As a cancer physician, I often cared for patients who found themselves in very desperate medical situations. When all available approved treatment alternatives have been exhausted, many patients are willing to try investigational or restricted therapies- -but then learn they are not eligible for the protocols that govern their use. What are such desperate patients to do?
My take is that once approved treatment regimens have been exhausted, desperately ill patients should have appropriate access to any reasonable treatment that has the potential to be of benefit and yet doesn’t present unjustifiable risks. The best way to provide these drugs is through clinical trials, where the rigor and discipline of the trial enables patient response, side effects, and outcomes to be carefully measured to determine safety and effectiveness in a systematic way. When this is not possible, there can be an alternative pathway to receiving the investigational therapy.
The FDA has called this pathway “single patient access,” often referred to by the public as ” compassionate use.” We have a long history of helping patients gain access to potential treatments this way. For example, just in FDA’s oncology division, we review and approve hundreds of requests each year for single patient access to investigational drugs.
More recently, we have encountered circumstances in which a drug is approved and is commercially available, but can only be used under very strict rules – these are called an approved Risk Evaluation and Mitigation Strategy (REMS). But we have adapted “single patient expanded access” to this category of drugs as well in an effort to do everything appropriate to serve these unfortunate patients.
So, how can patients gain access to an investigational drug or a restricted drug through these mechanisms? To permit such treatment use of an investigational drug, the company must first agree to make the drug available. Then, the FDA, in conjunction with the patient’s treating physician, must determine, among other things that the potential benefit justifies the potential risks of the treatment use and those potential risks are not unreasonable in the context of the disease or the condition to be treated; and that providing the investigational drug for the treatment use will not interfere with the initiation, conduct, or completion of clinical investigations that are required to support marketing approval of the investigational drug for the greatest number of patients who can benefit. A similar path is taken when considering use of restricted commercially available drugs.
Drugs under investigation, in either a clinical trial or an expanded access program, don’t offer a guarantee of success, but they do offer an option. Information about clinical trials of investigational drugs and expanded access options, including contacts and locations, is available through the ClinicalTrials.gov web site. At the FDA, there is an Office of Special Health Issues which you can call and where they have trained personnel to listen to your story and assist you with the necessary information. The number to call is 301-827-4460.
At the end of the day, benefitting patients is the goal of the FDA. And how it is achieve requires a structured and disciplined process to facilitate getting the right drug or medical product to the right patient in the right way – to get the best possible outcome.
Andrew C. von Eschenbach, M.D.
Commissioner of Food and Drugs (FDA)
quiact says
If patients are terminally ill, they should have free access to yet to be approved drugs by the FDA. Such patients are without treatment options, and should be able to decide to acquire such drugs, if they choose to do so.
The FDA, by the way, approves drugs with concerning frequency that prove to be toxic if not deadly.

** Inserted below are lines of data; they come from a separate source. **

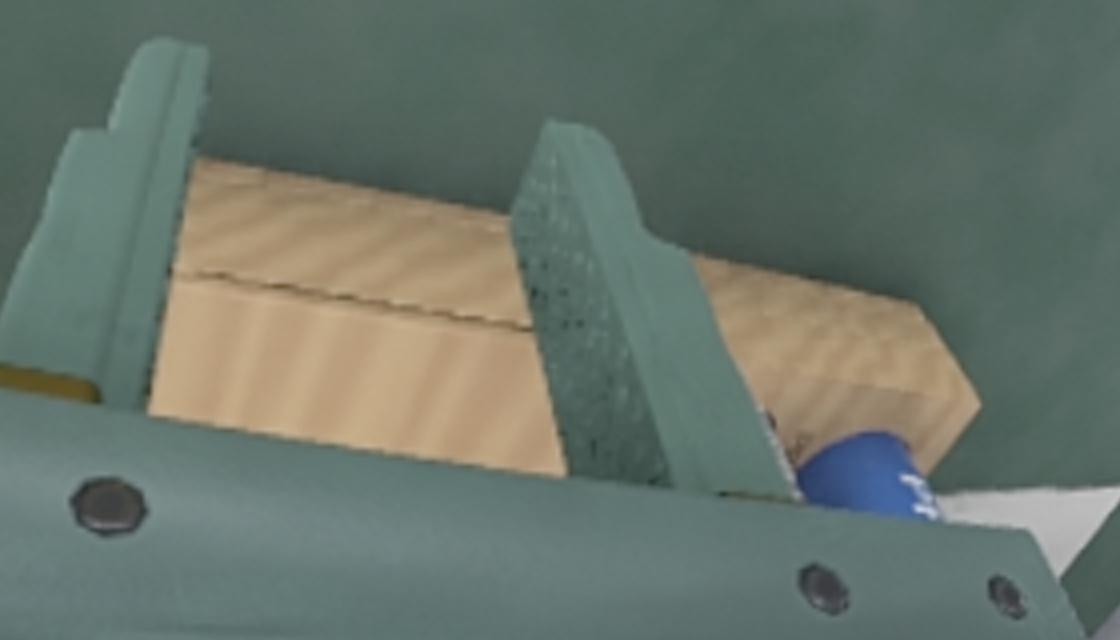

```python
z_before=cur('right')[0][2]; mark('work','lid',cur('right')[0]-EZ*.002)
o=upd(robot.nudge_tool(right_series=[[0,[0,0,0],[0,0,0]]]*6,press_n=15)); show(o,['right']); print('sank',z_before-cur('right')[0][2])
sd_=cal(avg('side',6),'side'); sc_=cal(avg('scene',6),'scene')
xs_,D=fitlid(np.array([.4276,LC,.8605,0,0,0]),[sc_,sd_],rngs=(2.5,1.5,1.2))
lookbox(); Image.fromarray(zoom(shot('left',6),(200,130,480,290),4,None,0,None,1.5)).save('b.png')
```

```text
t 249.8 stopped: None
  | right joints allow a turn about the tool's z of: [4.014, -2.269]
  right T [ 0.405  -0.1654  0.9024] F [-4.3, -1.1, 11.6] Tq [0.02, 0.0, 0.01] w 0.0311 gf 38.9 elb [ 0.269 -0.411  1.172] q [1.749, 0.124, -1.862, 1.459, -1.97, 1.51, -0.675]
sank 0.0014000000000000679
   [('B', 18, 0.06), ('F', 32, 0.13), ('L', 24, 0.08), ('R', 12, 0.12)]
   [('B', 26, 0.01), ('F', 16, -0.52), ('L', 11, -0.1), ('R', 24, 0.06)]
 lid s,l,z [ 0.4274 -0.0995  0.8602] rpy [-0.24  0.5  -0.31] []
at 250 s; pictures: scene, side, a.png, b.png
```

So a drug not approved by the FDA is not a valid issue.
quiact says
Yes, I think premature therapeutic agents should be available to certain patients- terminally ill ones specifically. They have no other options. With premature death known to them, they, as would I, would try anything that may alter their future.
sharon says
I believe whatever treatment is available should be utilized, what is the sense of making these patients suffer more than they are. They are probably more aware of the side effects than the average person anyway. What’s the worst that can happen to them? They lose their life? Isn’t in question anyway?
sharon lee murray says
I believe patients should have access to whatever methods available to them, how many times have we seen commercials where death or stroke is a possibility of a new drug, and yet it passes but cancer patients who are on the road to death are not allowed to try new drugs. This is just plain wrong, why let some drugs pass that have all these crazy side effects and the ones that might help still have a rigorous road ahead of them? Who knows, maybe some of these unorthodox drugs might help, what’s the worst that can happen anyway? They get some side effects? America should wake up and smell the coffee, the FDA should also, after all it’s in their hands to help our cancer patients, and not a one patient at a time but many at the same time.